No. 438 January Term, 1978, Appeal from Order of the Superior Court at No. 789 October Term, 1977, Affirming Judgment of Sentence of the Court of Common Pleas, Criminal, of Luzerne County, at No. 1820 of 1976.
John J. Thomas, Asst. Public Defender, Luzerne, for appellant.
Chester B. Muroski, Dist. Atty., Joseph P. Giovannini, Jr., Asst. Dist. Atty., Luzerne, for appellee.
O'Brien, C. J., and Roberts, Nix, Larsen, Flaherty and Kauffman, JJ. Larsen, J., dissents.

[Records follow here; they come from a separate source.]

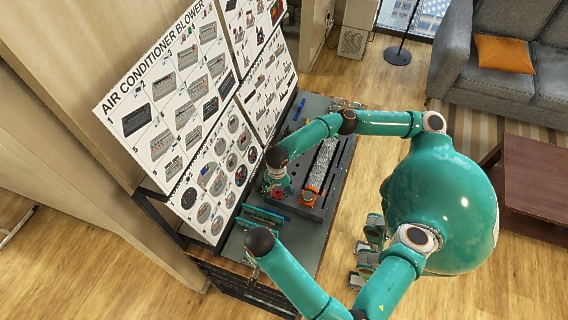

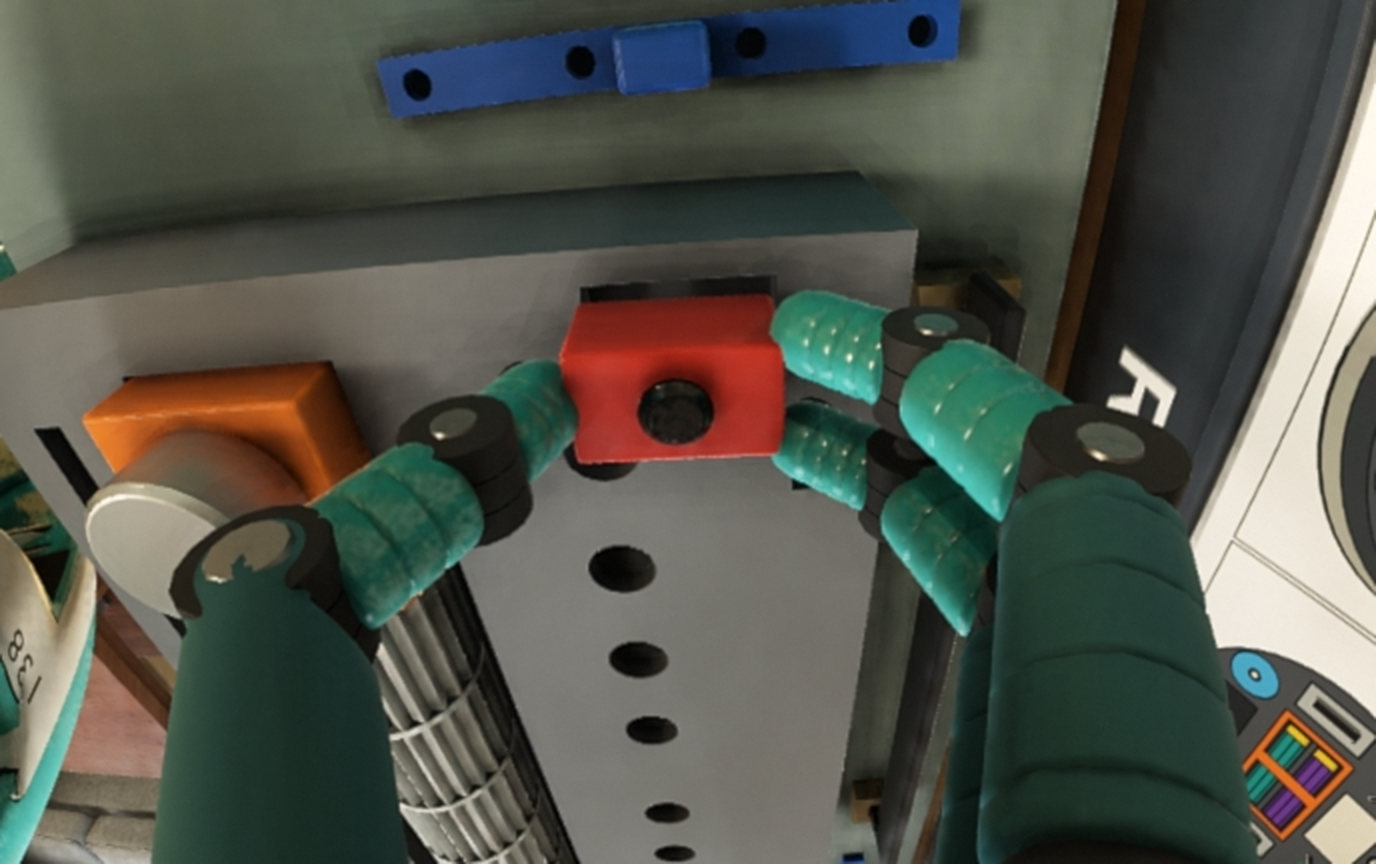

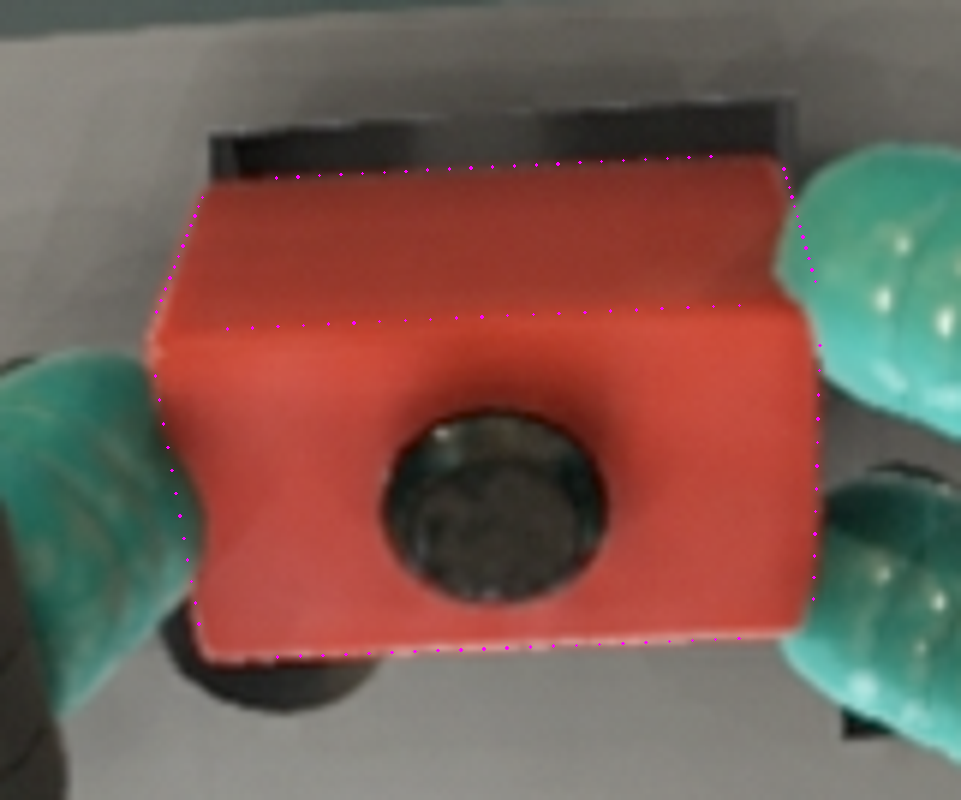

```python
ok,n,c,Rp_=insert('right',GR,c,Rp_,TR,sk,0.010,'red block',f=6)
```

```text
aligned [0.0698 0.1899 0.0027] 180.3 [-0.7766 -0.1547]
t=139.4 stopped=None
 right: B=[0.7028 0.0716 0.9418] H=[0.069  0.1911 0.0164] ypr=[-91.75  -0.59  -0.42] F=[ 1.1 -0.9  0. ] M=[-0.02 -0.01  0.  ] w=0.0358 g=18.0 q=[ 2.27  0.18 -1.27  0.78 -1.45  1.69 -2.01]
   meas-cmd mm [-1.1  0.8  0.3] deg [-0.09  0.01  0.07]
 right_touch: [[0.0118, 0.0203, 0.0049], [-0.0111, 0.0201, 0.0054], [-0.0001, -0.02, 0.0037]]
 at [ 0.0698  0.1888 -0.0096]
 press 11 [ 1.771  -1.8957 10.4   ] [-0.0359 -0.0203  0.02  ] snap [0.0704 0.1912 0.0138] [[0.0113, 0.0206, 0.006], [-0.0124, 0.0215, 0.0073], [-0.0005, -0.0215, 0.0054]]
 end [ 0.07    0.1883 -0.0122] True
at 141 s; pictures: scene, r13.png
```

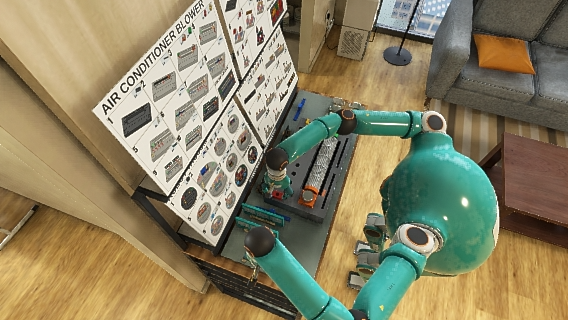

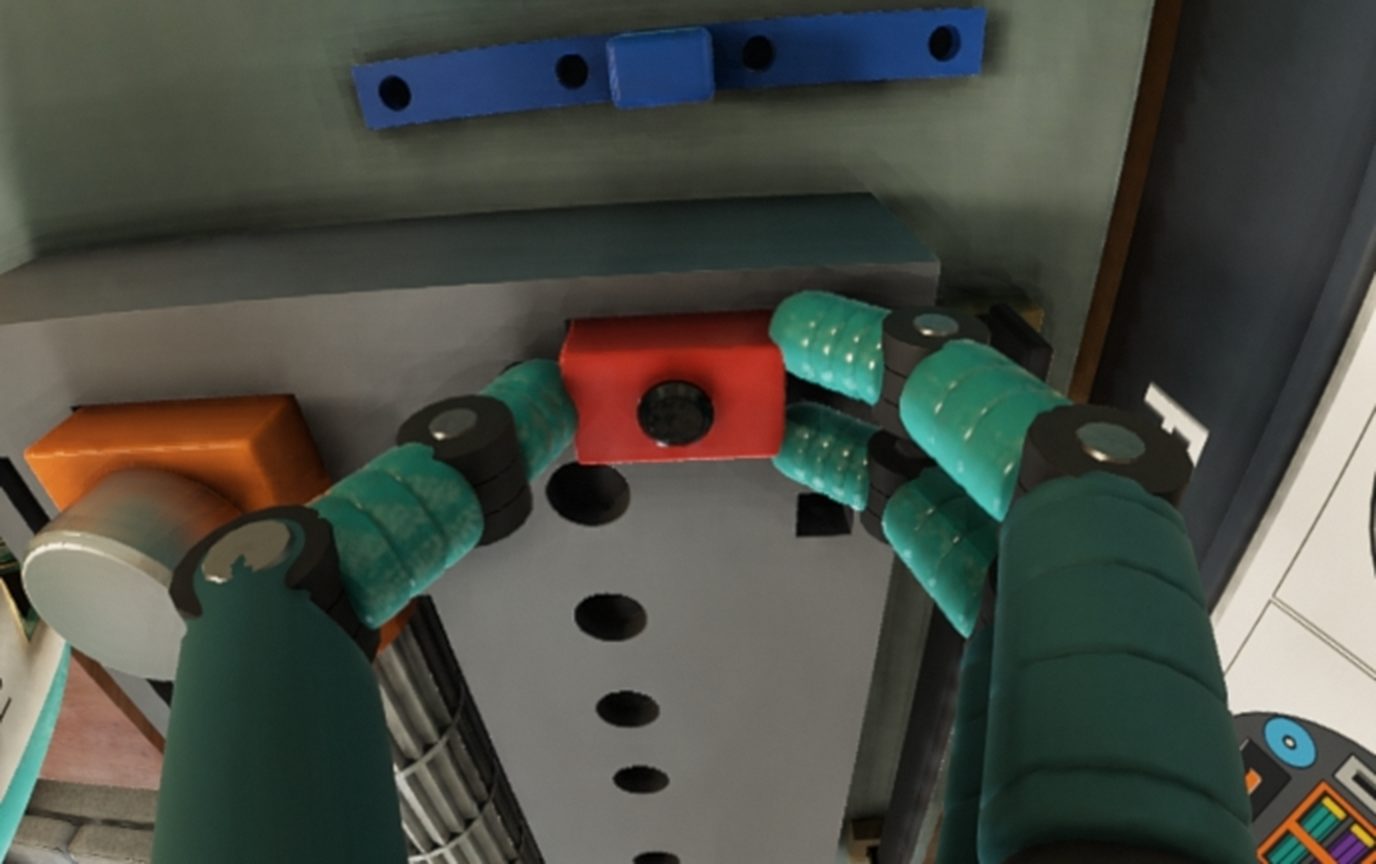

Appellant, Herman John Ayala, pleaded guilty to criminal attempt to commit robbery and aggravated assault as a misdemeanor of the first degree on November 8, 1976. He was sentenced to consecutive terms of imprisonment of one-to-three years and two-to-four years, respectively. On appeal to the Superior Court of Pennsylvania he argued that the sentence did not comply with § 1357 of the Sentencing Code.*fn1 The Superior Court agreed with this argument, vacated the judgment of sentence and remanded the case for resentencing. Commonwealth v. Ayala, 258 Pa. Super. 583, 391 A.2d 673 (1978).
Appellant also argued in his appeal to Superior Court that the crime of criminal attempt to commit robbery in this case necessarily involved the crime of aggravated assault and that it was error for the trial court to impose separate consecutive sentences. The Superior Court affirmed the decision of the trial court on this issue and appellant filed a petition for allowance of appeal with this Court, which we granted. We now conclude that the trial court erred in sentencing appellant separately for each conviction.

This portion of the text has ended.